Yüreği temiz ve saf bir insandı. İçten bir dosttu. Kürt halkına karşı hep samimi dostluk içinde oldu. Kürt halkının özgürlük mücadelesine hep destek olmak istedi. Kürtler özgür ve demokratik bir yaşama kavuşmadan Türkiye’nin demokratikleşemeyeceğine derinden bir inancı vardı. Kürt halkının özgürlük mücadelesine kendi koşulları ve kapasitesi oranında büyük katkılar sundu. Onun özgürlük mücadelesine verdiği hizmetler hiçbir zaman unutulmayacaktır. O, her zaman zor koşulların dostu olmuştur. Bedel ödemekten kaçınmayarak Kürt halkının özgürlük mücadelesinin dostu olarak bu mücadelenin yanında yer almıştır.

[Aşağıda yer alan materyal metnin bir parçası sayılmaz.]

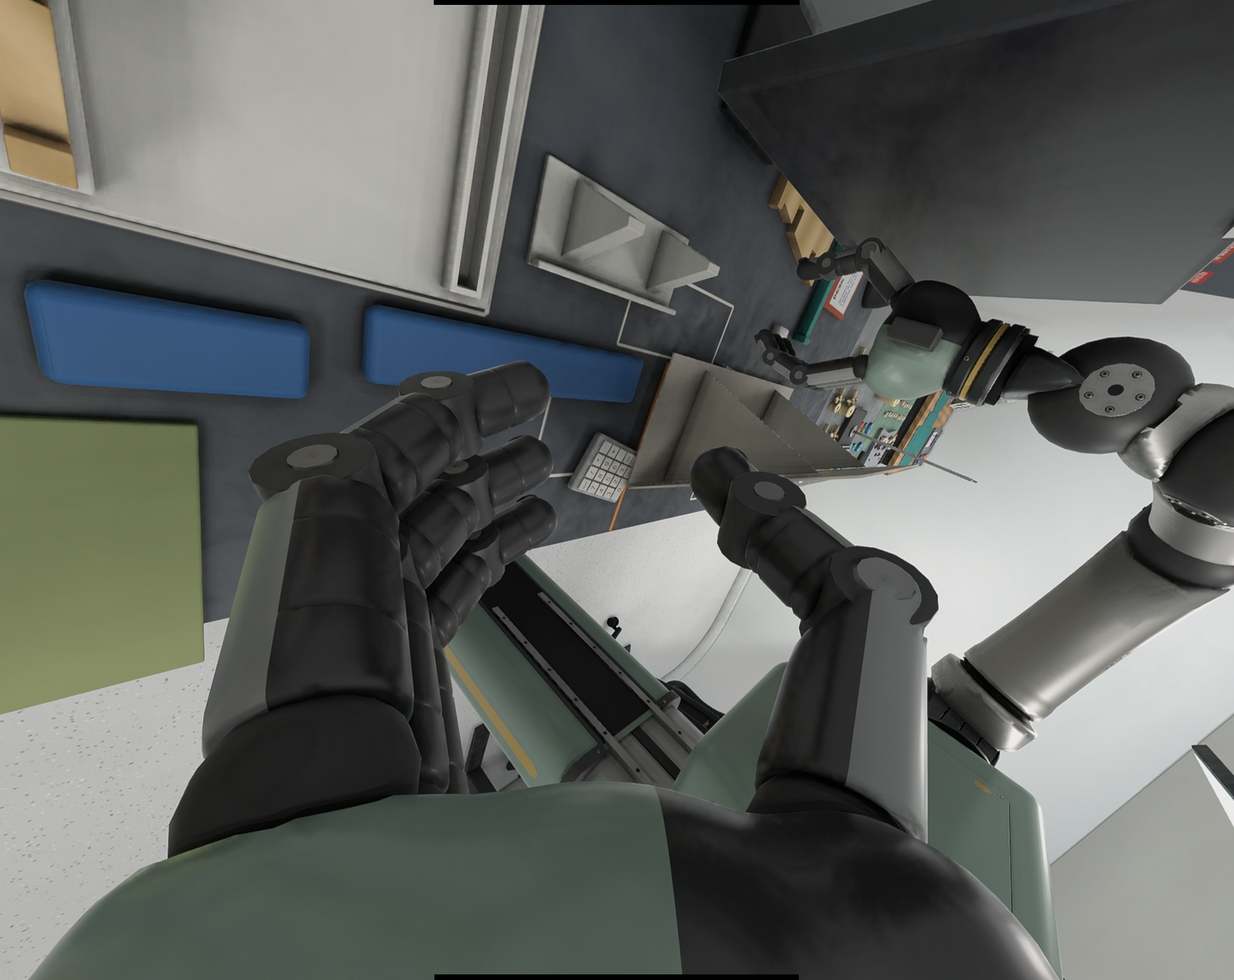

1980’li yılların sonu ve 1990’lı yılların başlangıcında Kürt halkı serhildana kalktığında bu mücadeleyi en iyi yansıtan dost gazetecilerden oldu. Türk devletinin Kürt halkına yaptığı zulmü hiçbir kaygı içine girmeden teşhir etti. Kürt halkının direnişi onun özgürlük, demokrasi ve sosyalizm mücadelesine inancını artırmış; onu daha coşkulu kılmıştır. Gazeteciliğinin en güzel ve verimli zamanlarını Kürt halkının özgürlük mücadelesini yansıttığı dönemde yaşamıştır.
Celal Başlangıç’la Özgürlük Hareketi’nin dostluğu on yıllara dayanmaktadır. Bu dostluk karşılıklı güven ve inançla sarsılmaz biçimde sürmüştür. Biz onun emeklerine hep saygı duyduk, bağlı kaldık, vefalı olduk. O, bizim için her zaman değerli bir dosttu, arkadaştı. Görüşmelerde, konuşmalarda ve tartışmalarda hep açık olduk. Bu da dostluğumuzu kopmaz ve çok içten hale getirmiştir. Biz onu sevdik, o da bizi…
Bir demokrat, bir sosyalist ve bir gazeteci olarak çok değerliydi. Yüreğinin temizliği, güzelliği ve saflığı bu değerini daha fazla artırmaktaydı. Zaten iyi bir demokrat, sosyalist ve gazeteci olmasında bu kişiliğinin etkisi büyüktür. Düşüncesi, duygusu ve yüreği bir ve tutarlı olan bir insandı. Bu açıdan tüm güzel yanlarını her an yüzünde ve kişiliğinde görebilirdiniz. İçi dışı bir insanlardandı o…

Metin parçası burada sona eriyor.